Волчьи ягоды | страница 158



Кривенко долго рассказывал, как встретился в Синевце с человеком, который отбывал наказание вместе с Дмитрием, и тот сказал: «Передайте жене, что Балагур убит».

Павел убеждал: «Ты же видишь, давно не пишет...»

Как мог, уговаривал Ирину. И она смирилась со своей долей. А слезы, они еще никому не помогали. Казалось, все выплакала. В Орявчике только и разговоров было, что о гибели Дмитрия Балагура. Нашлись и утешительницы: «Не убивайся, Иринка, такая уж судьба». Кто-то даже сказал: «Тебе и с Павлом не плохо будет. Он тебя любит».

И все же Ирина не хотела верить в кончину мужа. «Поеду к адвокату, расскажу ему все, попрошу помочь: как это так, человека убили, а официального уведомления нет?»

Павел застал Ирину на автобусной остановке. Уговорил не ехать в райцентр, не тащить с собой сына. «Я сам все выясню. Отыщу адвоката, который защищал Дмитрия в суде, и попрошу его написать в исправительно-трудовую колонию запрос: что случилось с твоим Балагуром».

Оставшись дома, Ирина выстирала Павлу белье, которое валялось в углу небольшой веранды. Павел приехал последним автобусом, войдя в дом, сразу заметил, что в нем похозяйничали женские руки.

«Адвокат, Ирина, был на судебном заседании, пришлось ждать». Достал из кармана копию письма, адресованного начальнику исправительно-трудовой колонии. В нем сообщалось, когда и за что судили Дмитрия Балагура, и спрашивалось, почему его не отпустили домой — срок лишения свободы прошел. Где Балагур? Что с ним?

Ответ должен был прийти в Орявчик на имя Ирины Лукашук.

«Три рубля заплатил адвокату», — сказал Павел и добавил, что письмо сам отправил из райцентра, чтоб скорее дошло.

Ирина принялась искать деньги, чтобы отдать Павлу. «Не нужно, — замахал он руками. — Ты вон сколько мне настирала, нагладила.
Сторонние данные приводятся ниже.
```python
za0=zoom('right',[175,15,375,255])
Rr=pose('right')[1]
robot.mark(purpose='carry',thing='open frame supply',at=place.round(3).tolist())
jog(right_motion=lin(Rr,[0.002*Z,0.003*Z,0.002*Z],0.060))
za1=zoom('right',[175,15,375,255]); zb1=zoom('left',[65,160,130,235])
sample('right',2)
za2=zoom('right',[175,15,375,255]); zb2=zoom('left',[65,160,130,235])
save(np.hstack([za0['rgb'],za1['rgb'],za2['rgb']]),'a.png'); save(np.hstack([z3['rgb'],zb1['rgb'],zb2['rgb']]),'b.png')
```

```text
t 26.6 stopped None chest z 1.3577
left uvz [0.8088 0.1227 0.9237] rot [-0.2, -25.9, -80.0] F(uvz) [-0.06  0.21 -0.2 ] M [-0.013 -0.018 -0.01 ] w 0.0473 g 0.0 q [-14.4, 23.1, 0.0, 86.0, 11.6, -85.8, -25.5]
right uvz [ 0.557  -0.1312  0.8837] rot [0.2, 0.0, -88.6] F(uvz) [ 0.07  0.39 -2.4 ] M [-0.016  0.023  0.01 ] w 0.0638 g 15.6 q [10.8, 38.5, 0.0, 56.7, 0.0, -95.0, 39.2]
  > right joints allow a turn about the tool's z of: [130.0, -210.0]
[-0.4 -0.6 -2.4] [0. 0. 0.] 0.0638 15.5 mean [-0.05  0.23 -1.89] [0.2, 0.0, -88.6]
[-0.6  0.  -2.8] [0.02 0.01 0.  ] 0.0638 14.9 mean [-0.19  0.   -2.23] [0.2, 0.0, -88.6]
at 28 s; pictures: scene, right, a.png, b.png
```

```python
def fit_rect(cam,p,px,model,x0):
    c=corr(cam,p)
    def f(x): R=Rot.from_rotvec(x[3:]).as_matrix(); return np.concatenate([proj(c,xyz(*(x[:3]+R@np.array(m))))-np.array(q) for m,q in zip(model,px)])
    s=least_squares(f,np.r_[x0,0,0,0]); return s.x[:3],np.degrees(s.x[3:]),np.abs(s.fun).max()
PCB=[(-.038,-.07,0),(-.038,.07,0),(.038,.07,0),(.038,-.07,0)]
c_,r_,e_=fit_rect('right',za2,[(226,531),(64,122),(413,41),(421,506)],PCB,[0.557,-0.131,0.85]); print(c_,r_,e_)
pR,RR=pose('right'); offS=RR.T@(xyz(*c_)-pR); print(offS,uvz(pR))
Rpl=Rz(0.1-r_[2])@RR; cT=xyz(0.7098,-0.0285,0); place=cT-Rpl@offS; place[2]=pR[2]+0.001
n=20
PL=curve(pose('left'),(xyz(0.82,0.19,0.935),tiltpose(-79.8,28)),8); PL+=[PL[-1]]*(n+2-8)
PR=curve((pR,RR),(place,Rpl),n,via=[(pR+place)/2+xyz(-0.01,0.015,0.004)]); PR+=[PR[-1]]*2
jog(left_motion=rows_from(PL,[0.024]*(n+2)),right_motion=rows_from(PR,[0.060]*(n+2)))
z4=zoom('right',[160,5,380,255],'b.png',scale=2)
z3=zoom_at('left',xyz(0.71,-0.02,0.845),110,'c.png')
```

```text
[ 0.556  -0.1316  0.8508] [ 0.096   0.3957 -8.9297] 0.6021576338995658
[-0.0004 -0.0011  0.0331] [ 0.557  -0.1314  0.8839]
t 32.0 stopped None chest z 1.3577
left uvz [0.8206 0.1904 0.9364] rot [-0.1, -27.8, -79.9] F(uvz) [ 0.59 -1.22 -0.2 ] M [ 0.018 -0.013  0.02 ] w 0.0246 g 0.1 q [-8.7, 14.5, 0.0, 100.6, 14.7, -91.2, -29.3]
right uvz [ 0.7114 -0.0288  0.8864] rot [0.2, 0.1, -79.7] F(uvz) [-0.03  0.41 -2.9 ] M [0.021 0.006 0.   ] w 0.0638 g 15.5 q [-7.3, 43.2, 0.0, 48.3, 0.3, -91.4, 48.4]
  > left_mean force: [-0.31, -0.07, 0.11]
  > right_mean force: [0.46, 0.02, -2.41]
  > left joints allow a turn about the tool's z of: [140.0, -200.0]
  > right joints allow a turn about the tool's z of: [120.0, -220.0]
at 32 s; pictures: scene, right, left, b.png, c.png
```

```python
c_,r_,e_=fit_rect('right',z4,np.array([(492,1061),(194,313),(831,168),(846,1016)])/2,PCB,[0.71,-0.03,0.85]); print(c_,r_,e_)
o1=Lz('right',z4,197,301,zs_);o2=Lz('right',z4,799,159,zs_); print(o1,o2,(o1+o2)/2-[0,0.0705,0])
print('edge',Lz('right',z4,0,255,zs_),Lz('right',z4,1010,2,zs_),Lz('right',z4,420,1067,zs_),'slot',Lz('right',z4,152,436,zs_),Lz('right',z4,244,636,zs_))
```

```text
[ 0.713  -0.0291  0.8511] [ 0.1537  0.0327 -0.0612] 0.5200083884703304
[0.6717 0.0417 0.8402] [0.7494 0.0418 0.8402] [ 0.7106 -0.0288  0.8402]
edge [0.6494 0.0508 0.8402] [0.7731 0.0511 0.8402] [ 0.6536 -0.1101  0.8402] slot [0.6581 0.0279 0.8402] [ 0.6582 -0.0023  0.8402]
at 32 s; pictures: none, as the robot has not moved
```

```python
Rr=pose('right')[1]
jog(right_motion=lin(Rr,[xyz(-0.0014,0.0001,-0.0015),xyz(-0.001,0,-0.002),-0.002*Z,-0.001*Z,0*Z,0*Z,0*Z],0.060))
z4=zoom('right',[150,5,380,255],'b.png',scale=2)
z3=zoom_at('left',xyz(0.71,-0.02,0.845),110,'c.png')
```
Сам не знаю, как тебя благодарить».

Прошло полгода, а на письмо-запрос ответа не было.

«Павел просто-напросто разорвал первый экземпляр запроса и выбросил в урну», — подумала Кушнирчук.

Прав был Кривенко — слезами горю не поможешь. Бесконечной печалью тоже. «Нет и не будет Дмитрия. Что делать? Как быть?» И Ирина опять лила слезы, опять кручинилась. Высохла от горя.

Через полгода Кривенко прорубил дверь из своей комнаты в комнату Ирины. Она не перечила. Отдалась на милость судьбы, как оторванная ветка течению воды. Орявчик постепенно как бы и забыл Балагура, смотрел на Павла и Ирину как на счастливую семью. Только сын спрашивал: «Где папа?» И Ирина не знала, что ему ответить. Ведь раньше говорила: «Он далеко, сынок, в море». — «Папа — моряк?» Ирина кивала головой. «А дети говорят: я безотцовщина». — «Неправда». — «Когда же он придет?» — «Море широкое, синее и далекое. Скоро вернется».